(Editor's note: This report was updated Wednesday with comments from Hackensack Meridian Health.)
Two of the state's largest health systems are now involved in a case brought on by some of their peers against the state's largest insurer, according to a court order Monday.
The case by three hospitals — Holy Name Medical Center, the Valley Hospital and CentraState Medical Center — against Horizon Blue Cross Blue Shield of New Jersey has recently seen a reduction in plaintiffs and a weakening of the case after a recent court decision by Superior Court Judge Robert Contillo.
But the remaining claims, including breach of contract and good faith covenant, could be determined by depositions of C-suite executives from the former Barnabas Health (now RWJBarnabas) and former Hackensack University Health Network (now Hackensack Meridian Health).
Michael Furey, attorney for the three plaintiff hospitals, said the judge’s decision to allow an amendment of the subpoenas — which originally named CEOs Barry Ostrowsky of Barnabas and Robert Garrett of Hackensack — was a good thing for the hospitals.
Furey said the hospitals intend to show that, prior to the McKinsey report, which has been cited as the source for criteria to create the OMNIA Alliance, both Barnabas and Hackensack officials already were in discussions with Horizon about the new program.
Horizon announced the Alliance and the OMNIA tiered network plan in September 2015, and has since been developing the Alliance, while the insurance plan has been on the market for a year. The plan, which began the controversy between the state’s hospitals, divided all hospitals currently in-network with Horizon into two categories. The first category, named Tier 1, included hospitals which agreed to lower rates in exchange for a potential increase in patient volume.
Patients who use Tier 1 hospitals were incentivized with low or no copays in addition to advertised lower premiums. Tier 2 hospitals remained in-network but were not given any incentive. The market shift became a point of controversy, as many in Tier 2 were mostly independent or smaller health systems and urban safety nets in the state, compared with the primarily larger suburban health systems in Tier 1.
"Judge Contillo's ruling today is a clear and decisive victory for New Jersey's independent hospitals, patients and health care transparency,” Furey said in a statement. "We also expect to obtain further evidence that the scoring protocol was biased in favor of the state’s largest hospital systems. This ruling is yet another important step in unraveling the secrecy surrounding Horizon's OMNIA selection process and comes on the heels of last month's decision by Judge Contillo which laid the basis for the hospitals’ three claims to proceed, raising important questions surrounding the formation of OMNIA and the selection of Tier 1 hospitals.
“We remain confident that ultimately the public will learn the truth about OMNIA, and that the court will rule in favor of the hospitals."
Jay Picerno, RWJBarnabas’ chief financial officer, and Philip Turner, director of managed care at Hackensack, or Robert Glenning, Hackensack’s CFO, will be deposed.

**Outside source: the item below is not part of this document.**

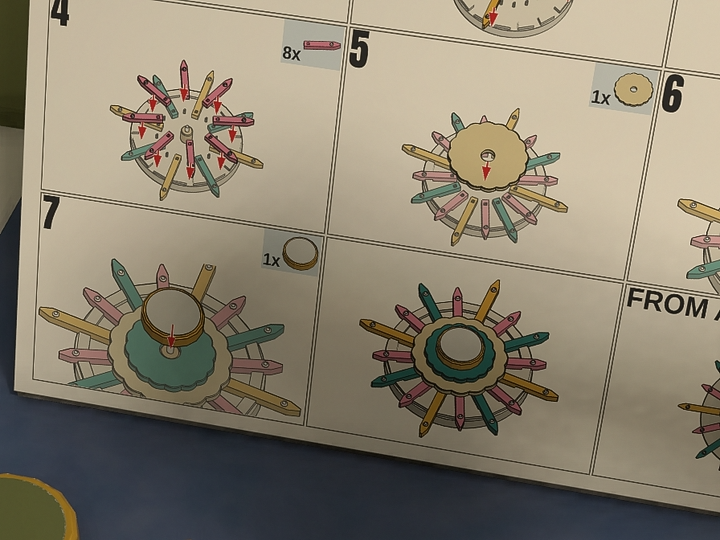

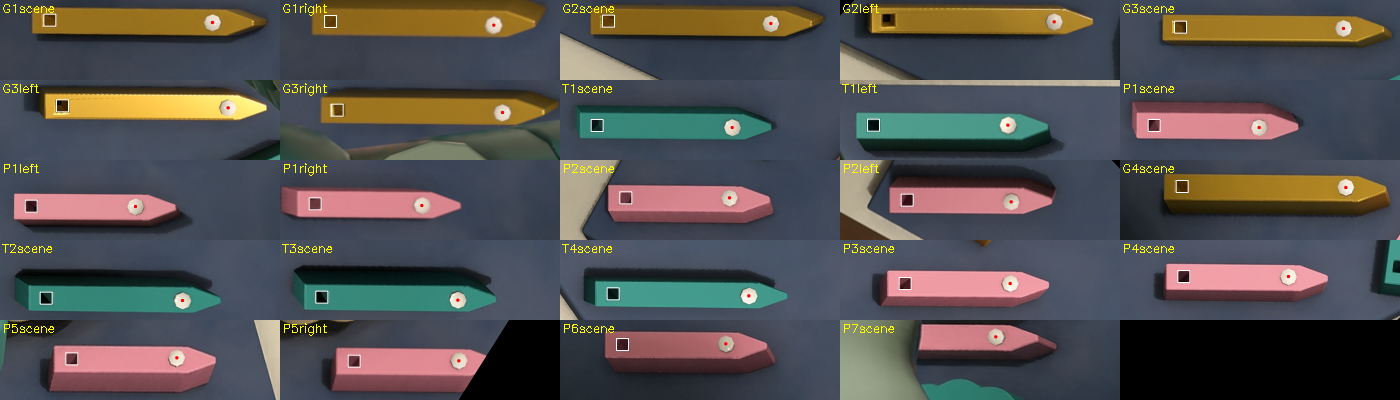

“Hackensack Meridian Health is committed to providing our communities with access to patient-centered, affordable, high-quality care. We remain committed to our mission of maintaining health, and not just treating illness. We look forward to continuing partnerships with payors and other innovative providers that share our vision of serving our communities,” said Robert Garrett, co-CEO of Hackensack Meridian Health.
A spokesperson for RWJBarnabas said in a phone interview Monday evening that the system had not yet had an opportunity to review the court's opinion.
Officials for Horizon were not available for comment Monday evening.